The mesolimbic system is responsible for hedonic eating – consuming food for pleasure rather than energy homeostasis. It activates reward circuits with dopamine, opiates, and endocannabinoids, stimulating persistent hunger and inhibiting satiety [8,9]. To counteract this, practice mindful eating, recognize true hunger cues, and strengthen the prefrontal cortex, which governs executive function and self-regulation [6,7]. Using cognitive-behavioural strategies can enhance self-control and reduce hedonic eating impulses. Additionally, finding enjoyable activities unrelated to food can help shift the focus away from eating for pleasure.

By Jelizaveta Sokolowska, Zane Šmite, Sabine Skrebinska and all the Laboratory for Personalized Medicine at the Department of Internal Medicine Latvia University Team

References:

[1] World Obesity Federation, World Obesity Atlas 2023. Available at https://data.worldobesity.org/ publications/?cat=19

[2] Chait A, den Hartigh LJ. Adipose Tissue Distribution, Inflammation and Its Metabolic Consequences, Including Diabetes and Cardiovascular Disease. Front Cardiovasc Med. 2020 Feb 25;7:22. doi: 10.3389/fcvm.2020.00022. PMID: 32158768

[3] Wang Y, Wu Q, Zhou Q, Chen Y, Lei X, Chen Y, Chen Q. Circulating acyl and des-acyl ghrelin levels in obese adults: a systematic review and meta-analysis. Sci Rep. 2022 Feb 17;12(1):2679. doi: 10.1038/s41598-022-06636-3. PMID: 35177705; PMCID: PMC8854418.

[4] Caleyachetty R, et al.
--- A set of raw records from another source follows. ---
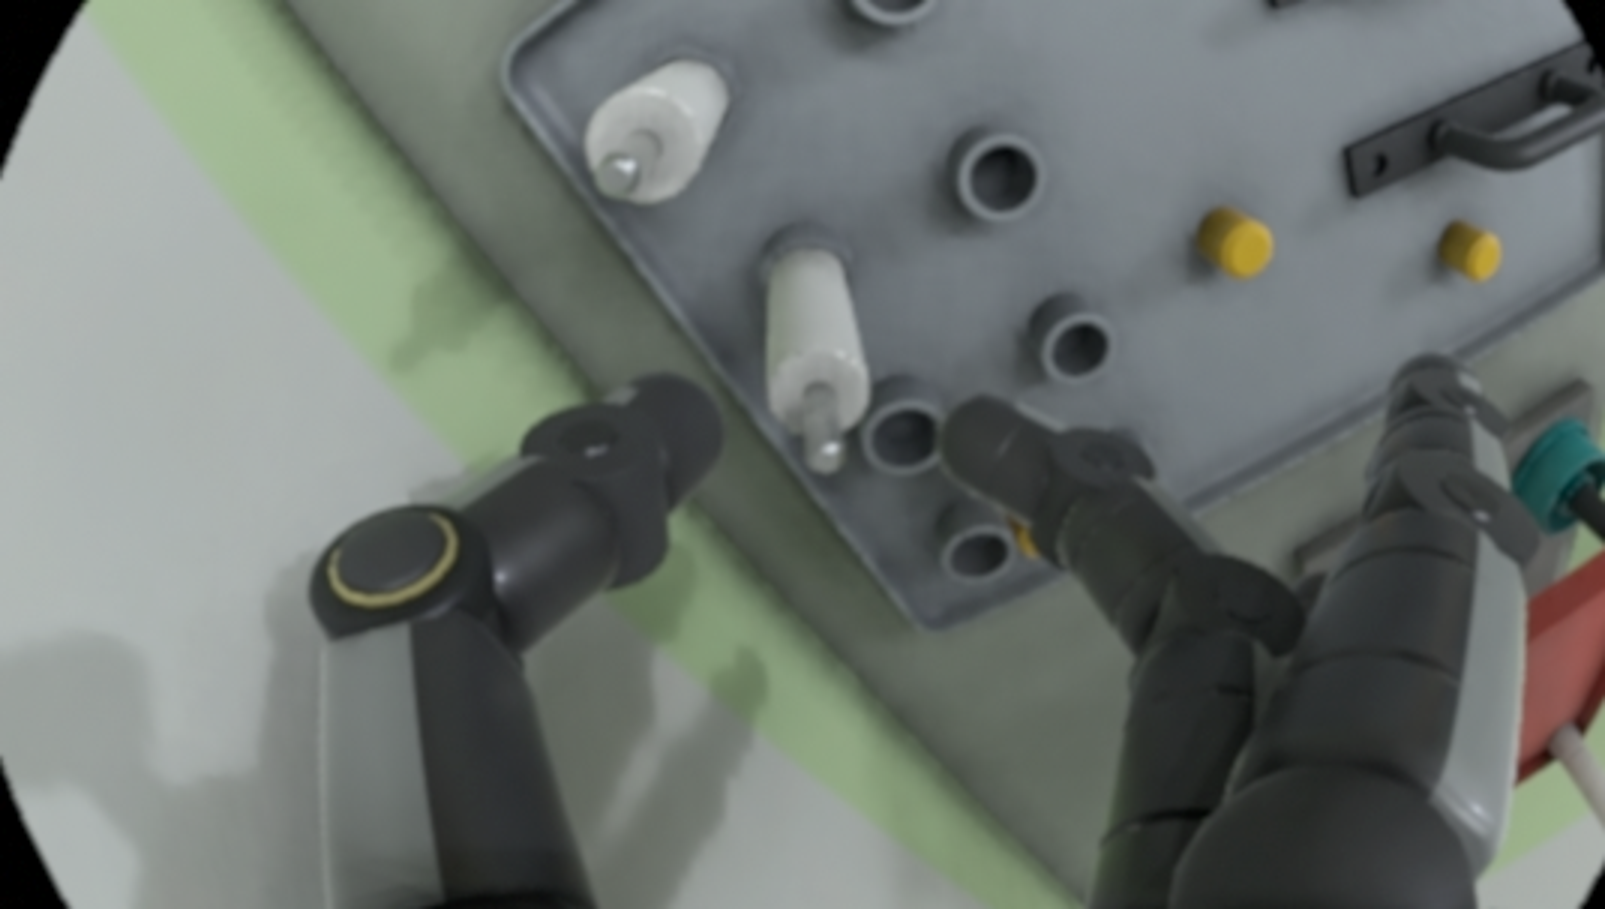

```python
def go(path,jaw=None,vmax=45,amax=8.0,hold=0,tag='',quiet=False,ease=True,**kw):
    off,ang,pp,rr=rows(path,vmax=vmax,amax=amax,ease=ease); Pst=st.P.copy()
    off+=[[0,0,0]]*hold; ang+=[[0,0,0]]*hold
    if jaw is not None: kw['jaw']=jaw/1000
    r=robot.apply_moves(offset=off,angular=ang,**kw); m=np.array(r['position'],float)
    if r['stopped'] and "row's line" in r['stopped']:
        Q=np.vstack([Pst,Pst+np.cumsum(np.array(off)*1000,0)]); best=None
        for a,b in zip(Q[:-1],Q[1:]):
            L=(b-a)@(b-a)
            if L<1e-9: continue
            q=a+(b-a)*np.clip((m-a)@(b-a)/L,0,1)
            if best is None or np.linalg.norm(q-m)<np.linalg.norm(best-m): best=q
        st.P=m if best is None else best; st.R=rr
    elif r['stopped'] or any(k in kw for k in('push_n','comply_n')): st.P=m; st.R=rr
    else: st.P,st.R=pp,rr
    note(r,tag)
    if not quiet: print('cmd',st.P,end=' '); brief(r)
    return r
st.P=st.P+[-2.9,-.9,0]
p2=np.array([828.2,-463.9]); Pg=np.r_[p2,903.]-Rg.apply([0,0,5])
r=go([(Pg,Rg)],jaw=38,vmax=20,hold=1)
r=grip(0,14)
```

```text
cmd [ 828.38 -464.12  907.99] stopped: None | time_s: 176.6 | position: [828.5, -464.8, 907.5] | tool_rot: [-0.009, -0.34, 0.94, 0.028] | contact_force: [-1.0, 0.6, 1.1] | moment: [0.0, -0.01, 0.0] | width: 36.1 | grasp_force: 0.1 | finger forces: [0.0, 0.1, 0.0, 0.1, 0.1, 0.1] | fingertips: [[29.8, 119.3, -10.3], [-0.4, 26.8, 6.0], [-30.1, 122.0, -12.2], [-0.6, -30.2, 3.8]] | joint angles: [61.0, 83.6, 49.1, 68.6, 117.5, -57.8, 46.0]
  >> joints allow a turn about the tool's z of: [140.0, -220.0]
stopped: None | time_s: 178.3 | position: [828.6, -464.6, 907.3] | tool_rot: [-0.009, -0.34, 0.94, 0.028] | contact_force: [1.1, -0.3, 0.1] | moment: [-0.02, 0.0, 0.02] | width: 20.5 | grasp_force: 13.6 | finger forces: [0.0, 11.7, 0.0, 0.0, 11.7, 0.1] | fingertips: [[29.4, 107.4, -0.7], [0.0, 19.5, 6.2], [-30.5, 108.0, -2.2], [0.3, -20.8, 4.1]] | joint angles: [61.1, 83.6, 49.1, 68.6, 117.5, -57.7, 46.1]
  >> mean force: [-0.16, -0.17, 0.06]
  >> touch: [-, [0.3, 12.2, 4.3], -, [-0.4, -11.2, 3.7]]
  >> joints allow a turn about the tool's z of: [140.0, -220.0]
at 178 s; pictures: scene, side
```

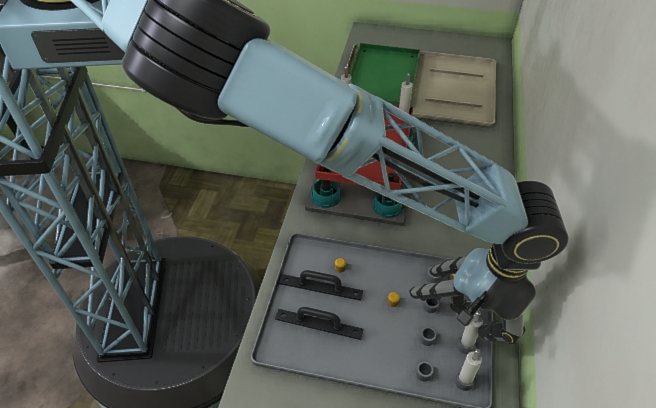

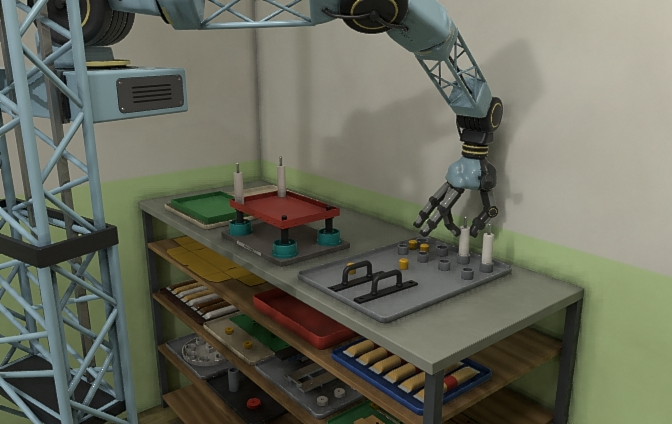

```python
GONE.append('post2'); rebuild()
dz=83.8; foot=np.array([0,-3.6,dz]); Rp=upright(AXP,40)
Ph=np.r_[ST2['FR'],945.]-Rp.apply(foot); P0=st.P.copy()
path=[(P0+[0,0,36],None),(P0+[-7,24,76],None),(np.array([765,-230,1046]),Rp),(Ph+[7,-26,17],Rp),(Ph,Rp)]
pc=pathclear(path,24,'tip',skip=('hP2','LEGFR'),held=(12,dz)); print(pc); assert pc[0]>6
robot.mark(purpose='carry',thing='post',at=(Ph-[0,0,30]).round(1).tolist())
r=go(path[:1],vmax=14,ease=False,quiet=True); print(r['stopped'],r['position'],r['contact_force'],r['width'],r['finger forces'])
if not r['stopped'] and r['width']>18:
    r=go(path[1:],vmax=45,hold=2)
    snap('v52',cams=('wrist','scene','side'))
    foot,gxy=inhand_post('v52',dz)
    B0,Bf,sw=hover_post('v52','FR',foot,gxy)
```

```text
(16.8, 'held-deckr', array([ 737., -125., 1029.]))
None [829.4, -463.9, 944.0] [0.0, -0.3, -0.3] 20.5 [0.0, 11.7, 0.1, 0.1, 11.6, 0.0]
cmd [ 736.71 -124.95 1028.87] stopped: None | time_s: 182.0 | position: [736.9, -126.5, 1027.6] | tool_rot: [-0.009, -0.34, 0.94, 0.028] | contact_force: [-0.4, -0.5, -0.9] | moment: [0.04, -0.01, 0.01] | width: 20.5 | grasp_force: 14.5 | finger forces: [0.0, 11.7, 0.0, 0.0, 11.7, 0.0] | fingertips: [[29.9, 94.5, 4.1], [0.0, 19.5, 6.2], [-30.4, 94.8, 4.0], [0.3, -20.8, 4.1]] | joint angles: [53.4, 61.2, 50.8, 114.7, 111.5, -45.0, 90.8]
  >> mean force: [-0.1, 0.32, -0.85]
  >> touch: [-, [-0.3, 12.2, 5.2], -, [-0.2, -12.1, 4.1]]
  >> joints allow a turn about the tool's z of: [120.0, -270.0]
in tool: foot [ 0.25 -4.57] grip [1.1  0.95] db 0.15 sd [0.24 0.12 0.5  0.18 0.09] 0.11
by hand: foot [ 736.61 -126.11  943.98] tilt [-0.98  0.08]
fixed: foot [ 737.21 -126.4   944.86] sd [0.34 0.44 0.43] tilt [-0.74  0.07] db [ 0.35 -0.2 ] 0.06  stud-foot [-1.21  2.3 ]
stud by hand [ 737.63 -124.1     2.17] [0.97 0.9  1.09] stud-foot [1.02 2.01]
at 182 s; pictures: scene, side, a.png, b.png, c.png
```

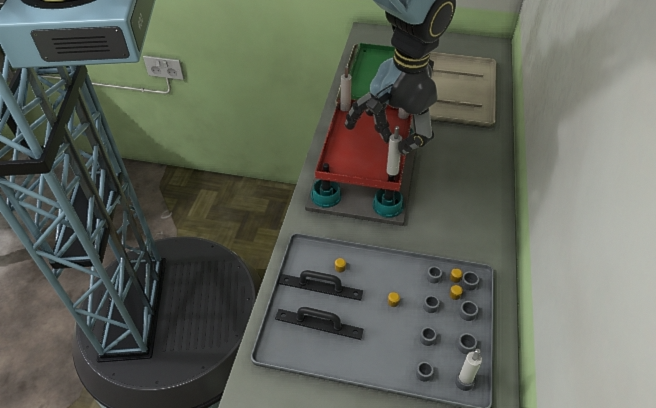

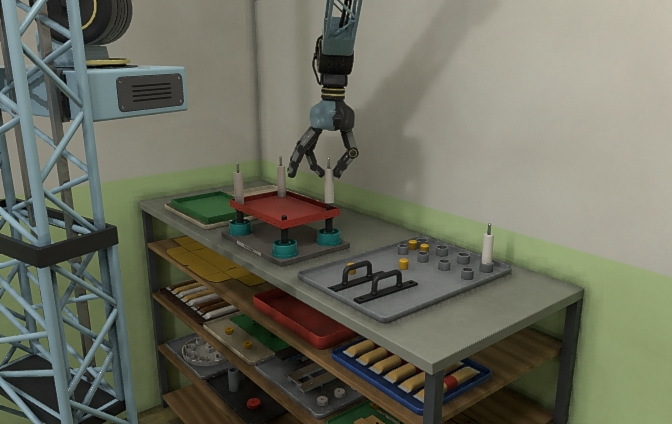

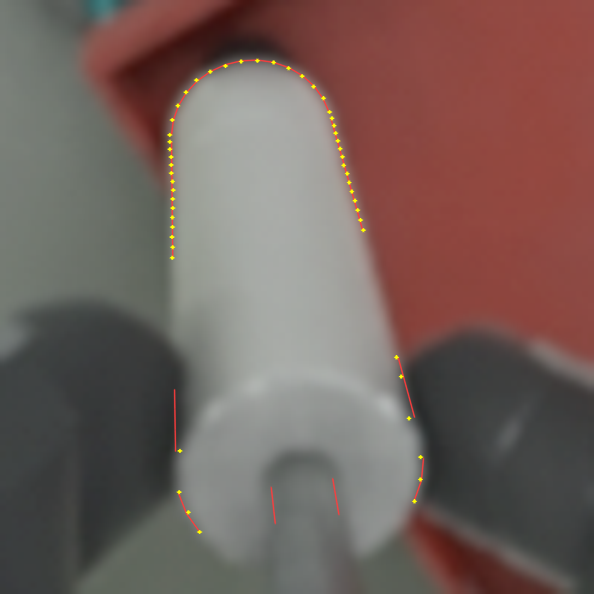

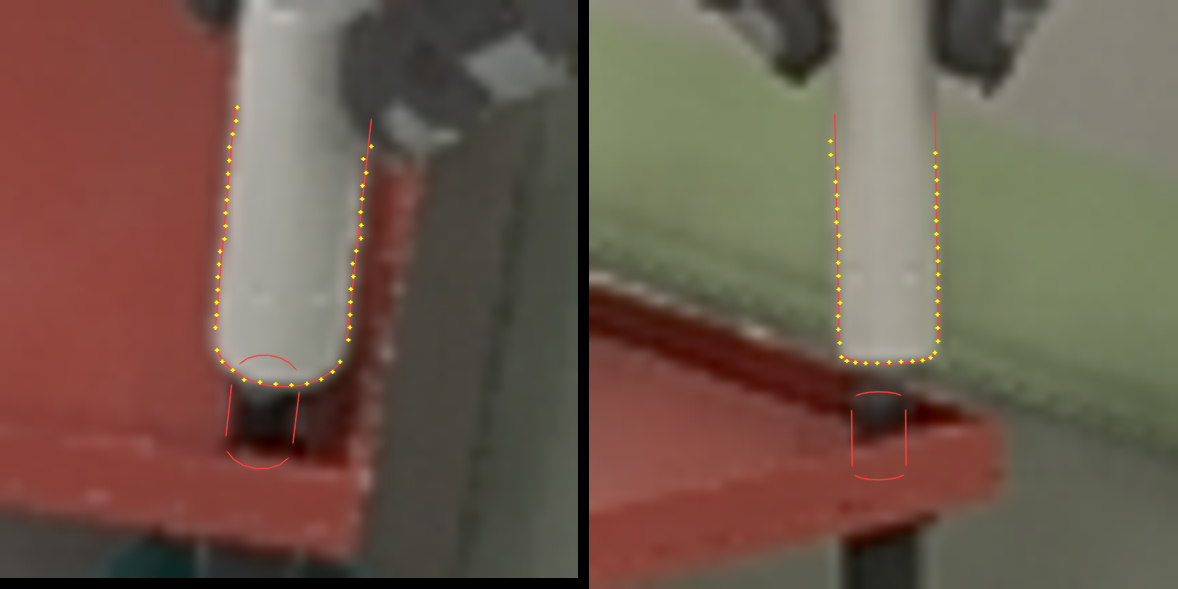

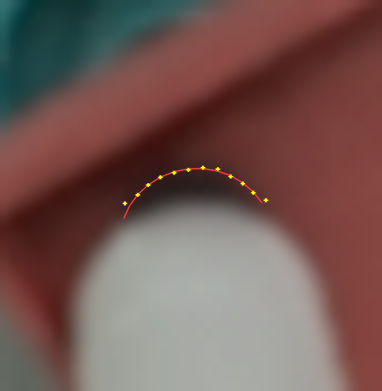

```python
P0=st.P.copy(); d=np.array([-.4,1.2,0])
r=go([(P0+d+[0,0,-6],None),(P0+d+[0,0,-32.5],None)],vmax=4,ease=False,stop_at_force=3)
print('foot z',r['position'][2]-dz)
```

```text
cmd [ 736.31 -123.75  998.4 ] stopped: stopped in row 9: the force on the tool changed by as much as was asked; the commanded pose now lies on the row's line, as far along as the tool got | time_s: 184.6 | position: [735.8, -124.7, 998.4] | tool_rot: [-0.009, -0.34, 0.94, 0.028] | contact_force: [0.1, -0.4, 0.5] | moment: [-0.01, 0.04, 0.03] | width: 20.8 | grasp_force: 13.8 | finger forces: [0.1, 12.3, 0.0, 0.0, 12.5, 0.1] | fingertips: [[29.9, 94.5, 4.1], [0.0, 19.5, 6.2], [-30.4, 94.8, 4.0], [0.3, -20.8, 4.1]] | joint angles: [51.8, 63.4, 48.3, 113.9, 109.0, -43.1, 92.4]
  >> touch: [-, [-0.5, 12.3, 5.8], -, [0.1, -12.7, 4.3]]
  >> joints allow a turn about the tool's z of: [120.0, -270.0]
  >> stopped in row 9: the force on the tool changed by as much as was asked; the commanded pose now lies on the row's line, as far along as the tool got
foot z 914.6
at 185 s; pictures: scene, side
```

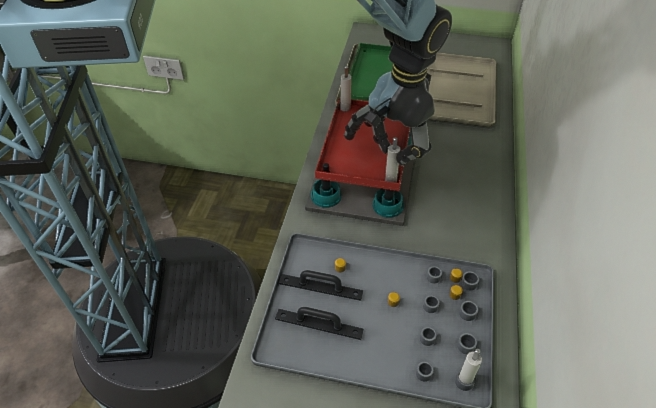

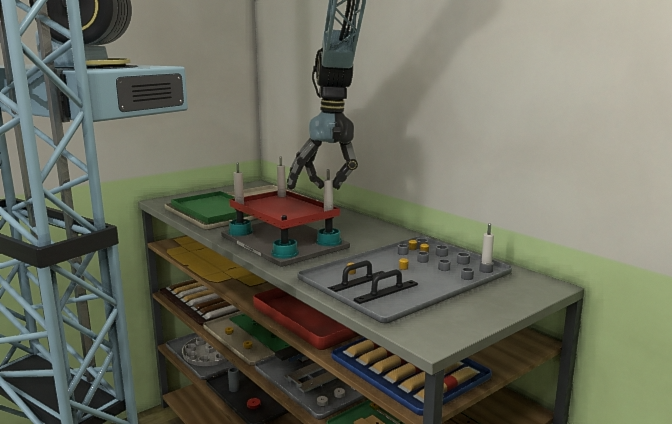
Metabolically Healthy Obese and Incident Cardiovascular Disease Events Among 3.5 Million Men and Women. J Am Coll Cardiol. 2017 Sep 19;70(12):1429-1437. doi: 10.1016/j.jacc.2017.07.763. PMID: 28911506.

[5] Alberti KG, et al. Circulation. 2009 Oct 20, 120 (16):1640-5.

[6] Horn DB, et al. What is clinically relevant weight loss for your patients and how can it be achieved? A narrative review. Postgrad Med. 2022 May;134(4):359-375. doi: 10.1080/00325481.2022.2051366. Epub 2022 Apr 26. PMID: 35315311.

[7] Yeung AY, Tadi P. Physiology, Obesity Neurohormonal Appetite And Satiety Control. 2023 Jan 3. In: StatPearls [Internet]. PMID: 32310366.

[8] Theilade S, et al. An overview of obesity mechanisms in humans: Endocrine regulation of food intake, eating behaviour and common determinants of body weight. Diabetes Obes Metab. 2021 Feb;23 Suppl 1:17-35. doi: 10.1111/dom.14270. PMID: 33621414.

[9] Heni M, et al. Impaired insulin action in the human brain: causes and metabolic consequences. Nat Rev Endocrinol. 2015 Dec;11(12):701-11. doi: 10.1038/nrendo.2015.173. Epub 2015 Oct 13. PMID: 26460339.